WHAT SPARKED YOUR LOVE OF READING?
My mother was a first grade teacher, so reading aloud was a given. I most vividly remember being read "The Secret Garden" by Francis Hodgson Burnett, and when I was old enough I read it myself, as well as every other book by her that I could find. I loved whenteachers read to the class, and was carried away by "The Wind in the Willows", by KennethGrahame, and "Just So Stories" by Rudyard Kipling. I didn’t discover the Narnia Series until I read it to my own children, and we’ve read them over and over.
WHAT DO YOU LOVE TO READ?
As an adult, I still love fantasy tales, I thoroughly enjoyed "The Magicians" - a sort of much darker adult Narnia/Harry Potter tale by Lev Grossman, as well as "The Discovery of Witches" Trilogy by Deborah Harkness. Harkness has a new book out now – "Time’s Convert" which I will read as soon as possible! "1Q84" by Haruki Murakami also has a fantastical bent to it that I quite enjoyed.
I adore contemporary fiction, especially novels that discuss characters with complicated relationships- I guess my first obsession was anything by Doris Lessing, especially "The Golden Notebook". The book "A Little Life" by Hanya Yanagihara heart breaking but so compelling it hurts to read this, (so beware!) but it was also beautiful. More complicated characters- "Lila" by Marilynne Robinson, "The Art of Fielding" by Chad Horbach, "A Prayer for Owen Meany" by John Irving, "Extremely Loud and Incredibly Close" by Jonathan Safran Foer, "The Power of One" by Bryce Courtenay, "A Guide for the Perplexed" by Dara Horn, "The Nix" by Nathan Hill, and everything by Elizabeth Strout.

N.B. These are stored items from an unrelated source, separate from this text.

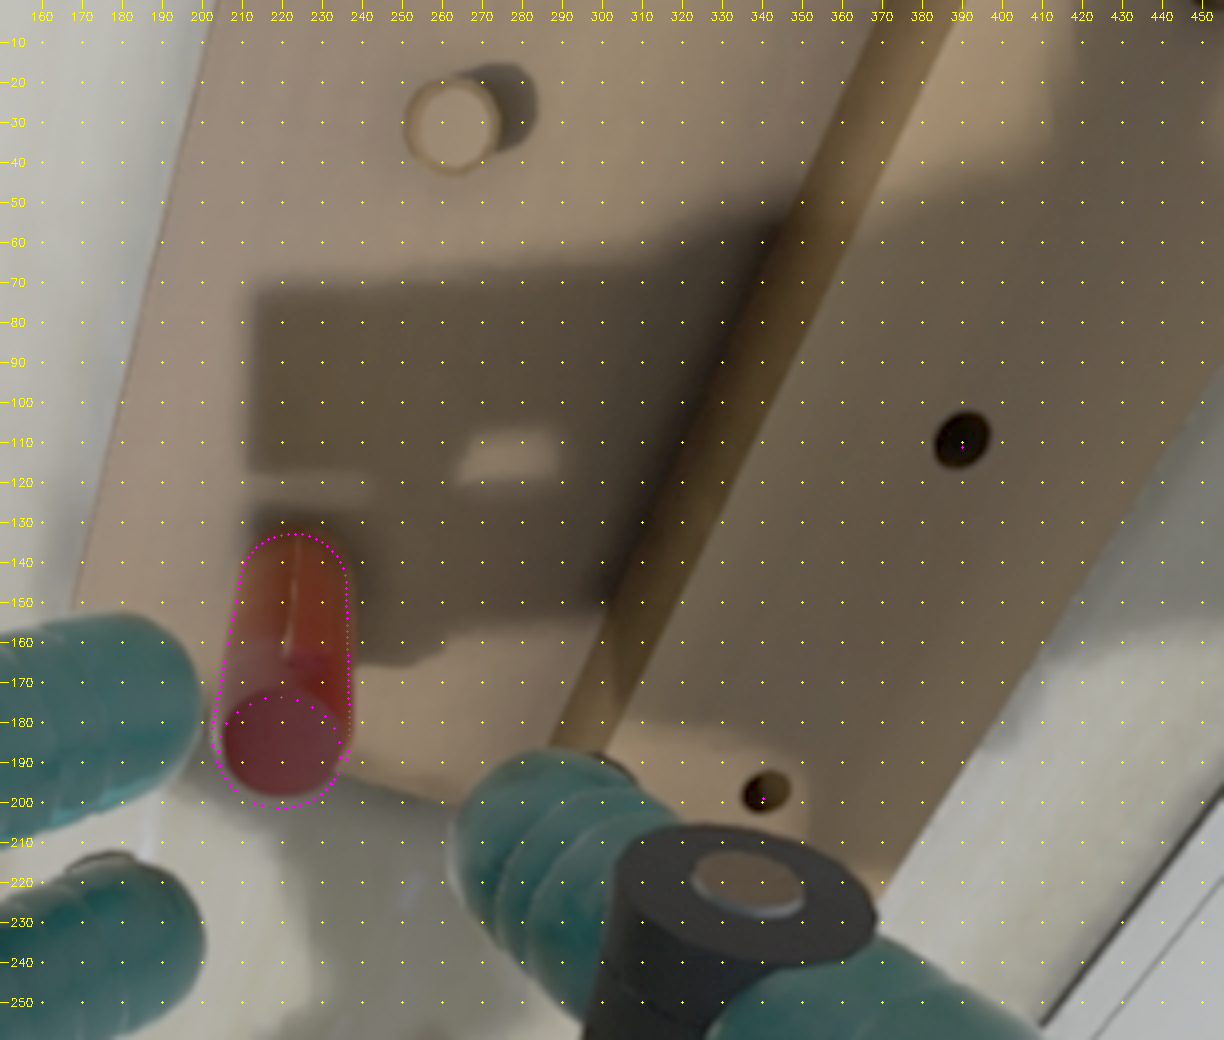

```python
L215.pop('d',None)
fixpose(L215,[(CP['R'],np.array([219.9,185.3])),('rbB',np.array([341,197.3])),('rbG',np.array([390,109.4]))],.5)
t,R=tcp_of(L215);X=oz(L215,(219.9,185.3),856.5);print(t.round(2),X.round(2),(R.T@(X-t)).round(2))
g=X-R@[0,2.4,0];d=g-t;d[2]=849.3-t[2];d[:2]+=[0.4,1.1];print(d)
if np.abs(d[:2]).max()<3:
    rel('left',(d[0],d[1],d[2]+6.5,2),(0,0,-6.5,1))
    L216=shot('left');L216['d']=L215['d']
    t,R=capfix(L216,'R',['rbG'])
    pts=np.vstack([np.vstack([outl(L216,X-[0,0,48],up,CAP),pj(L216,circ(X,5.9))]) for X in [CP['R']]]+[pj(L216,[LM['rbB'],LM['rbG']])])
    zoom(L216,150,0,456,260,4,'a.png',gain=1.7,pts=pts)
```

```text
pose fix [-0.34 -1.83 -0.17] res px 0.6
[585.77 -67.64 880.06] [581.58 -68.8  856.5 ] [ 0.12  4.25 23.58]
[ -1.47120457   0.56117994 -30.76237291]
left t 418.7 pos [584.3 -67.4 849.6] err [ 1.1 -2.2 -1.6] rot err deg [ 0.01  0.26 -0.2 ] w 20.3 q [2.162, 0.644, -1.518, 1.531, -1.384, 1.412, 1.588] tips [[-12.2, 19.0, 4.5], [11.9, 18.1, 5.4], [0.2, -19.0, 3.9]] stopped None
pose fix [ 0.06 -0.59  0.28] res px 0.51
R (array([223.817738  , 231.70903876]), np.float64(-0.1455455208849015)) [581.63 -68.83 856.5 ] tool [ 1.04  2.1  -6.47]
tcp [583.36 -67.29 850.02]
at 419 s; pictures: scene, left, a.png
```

I am a lover of natural science, so real stories about nature and animals appeal to me, as well as novels that contain truths about nature. Everything I have read by Barbara Kingsolver including her latest- "Unsheltered" contains so much about natural science interwoven with compelling narratives. I felt the same way about "The Signature of All Things" by Elizabeth Gilbert. "The Hungry Tide" by Amitav Ghosh takes place in the Sunderbans in India, very much in the news now due to extreme flooding. Because I am drawn to books about animals, I have unwittingly read many books by the same author- Sy Montgomery ("The Soul of an Octopus", "The Good Pig",- and on the counter now-"How to Be a Good Creature.")
As an artist, I also love books which have stories about art or as in "The Goldfinch," by Donna Tartt and "The World to Come" by Dara Horn, books that feature a particular painting in the storyline. Robin Black’s book "Life Drawing" features an artist as the main character. B.A. Shapiro books "The Art Forger" and "The Muralist" both had interesting historical and art aspects.